Like any socially conscious steward of Mother Earth, I have minimum standards when it comes to sex. I want my hookers sustainable, my porn carbon neutral, and my sex toys handcrafted from renewable resources.

I don’t care if you’re heterosexual or homosexual as long as you’re eco-sexual.

Tell me that’s not hawt! Admit it, you’re totally turned on right now.

Hello? Anyone?

Sure, you might think the sex industry is inherently sustainable. But you probably don’t realize how many reasons there are to feel guilty about what you’re doing. No, I’m not talking about the porn ‘n’ hookers, silly! It’s the environmental and social impact of sex work that should have your certified organic panties in a bunch. Not to worry, though. Givers like Green Futures deputy editor Anna Simpson are working feverishly to ensure your eco-sexually correct future looks a lot like this (hat tip: Pirate’s Cove):

Feel like watching the latest Fair Trade-certified porn film? The actors all enjoy decent pay, health insurance, and pensions. The carbon impact of the set lighting and travel is offset through investment in clean, efficient cookstoves sold at affordable prices to women in rural Africa.

Perhaps you’d prefer a spot of ethical lap-dancing? You can be sure the performers are all willing and well-paid: It’s certified by Care and Consent, the highly reputable international certification body for ethical sex. You tip generously, knowing that 50 percent of the profits are promised to the local women’s community center.

Or, maybe best of all, you opt for an evening in with your sweetheart. You’ve got everything you need: condoms made from rubber tapped sustainably in Brazil, hand-carved FSC-certified sex toys, and delicious Fair Trade dark chocolate body paint.

Tempted? You’re not alone.

Yes, the Left has discovered yet another segment of society to, er, penetrate: the sex industry.

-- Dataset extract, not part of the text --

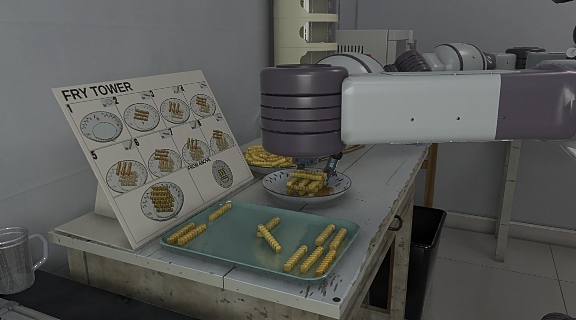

Does your brothel use renewable energy to power the vibrating beds? Do the actors in that porn video donate to sad and hopeless progressive causes like Kathy Griffin’s comedy tours? And what about your condoms? Are they made from sustainably harvested fair trade latex processed by one-legged widows with gold-plated pensions in Sri Lanka? No?! Shame on you!

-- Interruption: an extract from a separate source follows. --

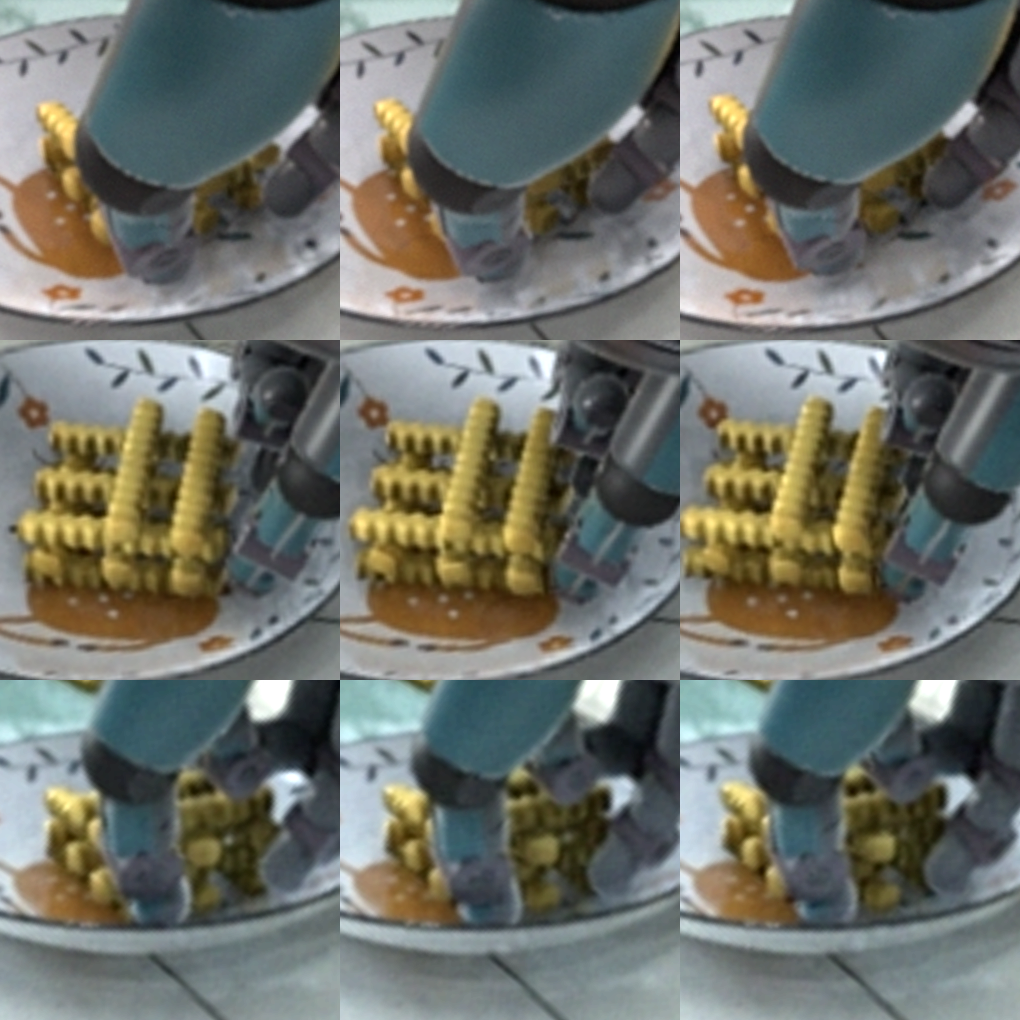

Okay, I think I got the whole eco-sexual activist thing out of my system now. I don’t have the stamina to keep it up. (Heh.)

As William Teach observed, “Sheesh, it’d be just like liberals to take all the fun out of sex, and replace it with Social and Environmental Justice.” Indeed.

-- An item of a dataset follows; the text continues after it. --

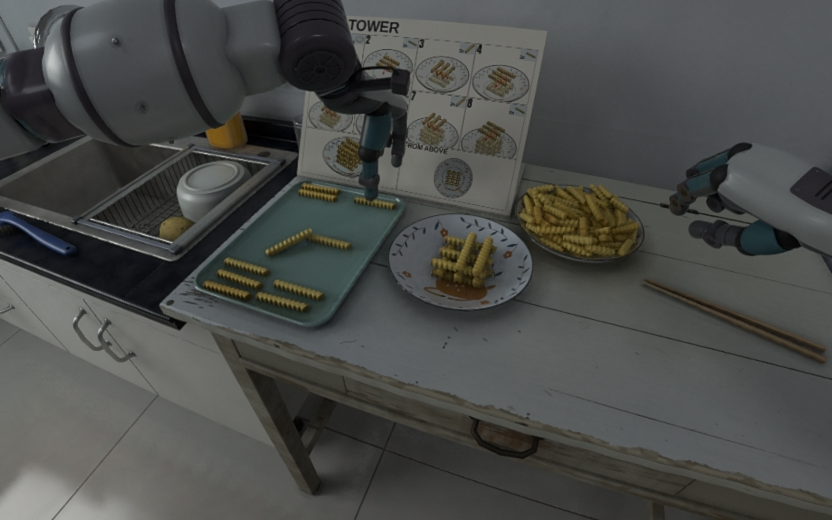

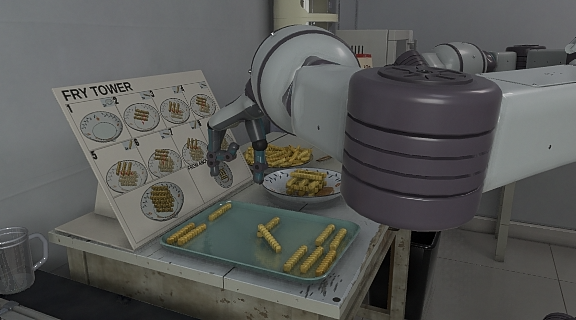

But as absurd and mockable as this is, we’re not just dealing with killjoys and spoilsports. And we’re certainly not looking at genuine concern for the ethical treatment of sex industry employees, as Anna Simpson would have you believe. “Eco-sexuality” is yet another feelgood lefty scheme designed to give hipsters something to boast about as they sip humanely processed eco-tinis at the next vegan dinner party.

Anna Simpson and her ilk feign concern for the exploited workers of the sex industry, but they continue to order Asian escorts (read: human trafficking victims) from the seediest pages of The Village Voice. And Simpson is happy to continue enlarging her own carbon footprint by playing “Two Girls, One Cup” on an endless loop (hypothetically, of course) because hey, she wrote a whole article about how the actresses should be driving Priuses to and from the set.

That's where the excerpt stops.